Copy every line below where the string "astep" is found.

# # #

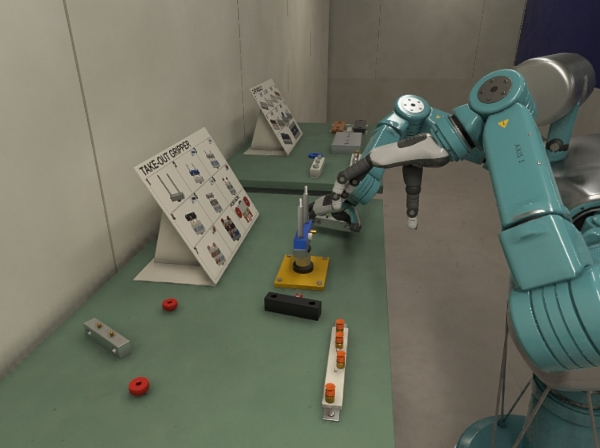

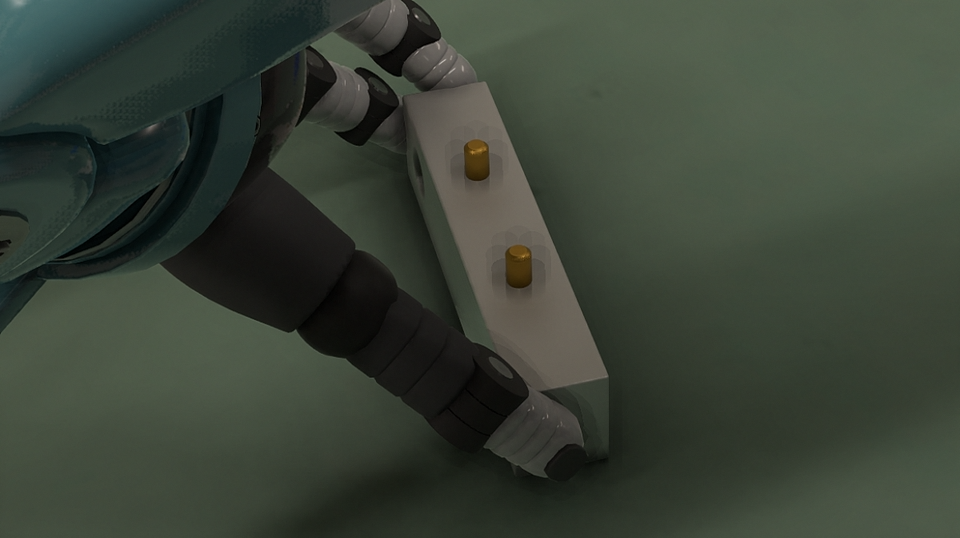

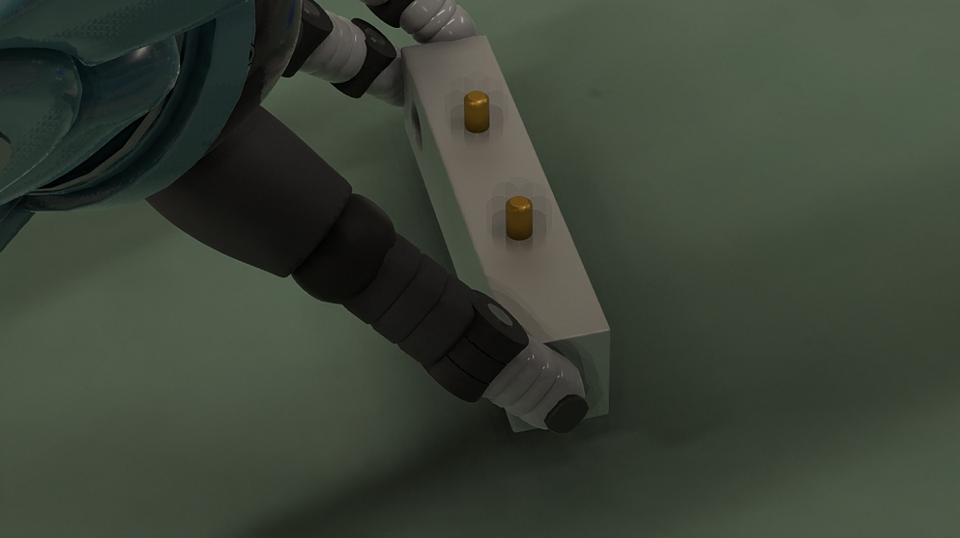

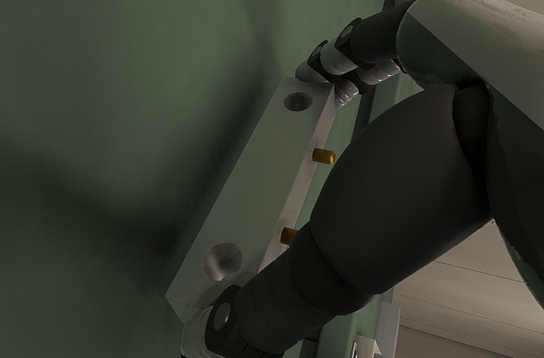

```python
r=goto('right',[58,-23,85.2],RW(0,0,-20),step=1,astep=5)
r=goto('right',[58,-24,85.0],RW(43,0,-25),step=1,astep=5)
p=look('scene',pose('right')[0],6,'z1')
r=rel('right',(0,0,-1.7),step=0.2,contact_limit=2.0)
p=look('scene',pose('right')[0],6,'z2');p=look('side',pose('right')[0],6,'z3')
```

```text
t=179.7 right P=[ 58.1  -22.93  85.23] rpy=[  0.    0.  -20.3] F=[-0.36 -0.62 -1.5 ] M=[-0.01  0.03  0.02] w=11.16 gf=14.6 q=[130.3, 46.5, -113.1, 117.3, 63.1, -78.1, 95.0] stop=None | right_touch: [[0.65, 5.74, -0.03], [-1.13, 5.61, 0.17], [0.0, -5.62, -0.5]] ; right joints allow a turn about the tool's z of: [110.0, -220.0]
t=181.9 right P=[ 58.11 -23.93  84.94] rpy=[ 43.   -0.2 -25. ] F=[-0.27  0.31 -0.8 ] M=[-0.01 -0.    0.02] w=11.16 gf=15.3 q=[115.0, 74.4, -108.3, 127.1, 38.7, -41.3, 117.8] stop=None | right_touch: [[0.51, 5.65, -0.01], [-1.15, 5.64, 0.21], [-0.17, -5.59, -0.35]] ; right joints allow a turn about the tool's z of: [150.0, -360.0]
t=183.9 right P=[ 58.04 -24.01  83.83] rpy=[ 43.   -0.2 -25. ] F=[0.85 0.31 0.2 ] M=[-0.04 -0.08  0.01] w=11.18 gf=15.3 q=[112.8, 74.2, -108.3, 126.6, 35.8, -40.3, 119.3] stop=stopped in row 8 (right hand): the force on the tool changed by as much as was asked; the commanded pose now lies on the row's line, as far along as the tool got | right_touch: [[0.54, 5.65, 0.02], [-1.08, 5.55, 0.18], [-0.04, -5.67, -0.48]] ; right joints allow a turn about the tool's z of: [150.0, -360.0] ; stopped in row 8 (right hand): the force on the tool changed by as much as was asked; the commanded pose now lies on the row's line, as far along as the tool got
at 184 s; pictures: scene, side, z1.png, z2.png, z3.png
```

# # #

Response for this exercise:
r=goto('right',[58,-23,85.2],RW(0,0,-20),step=1,astep=5)
r=goto('right',[58,-24,85.0],RW(43,0,-25),step=1,astep=5)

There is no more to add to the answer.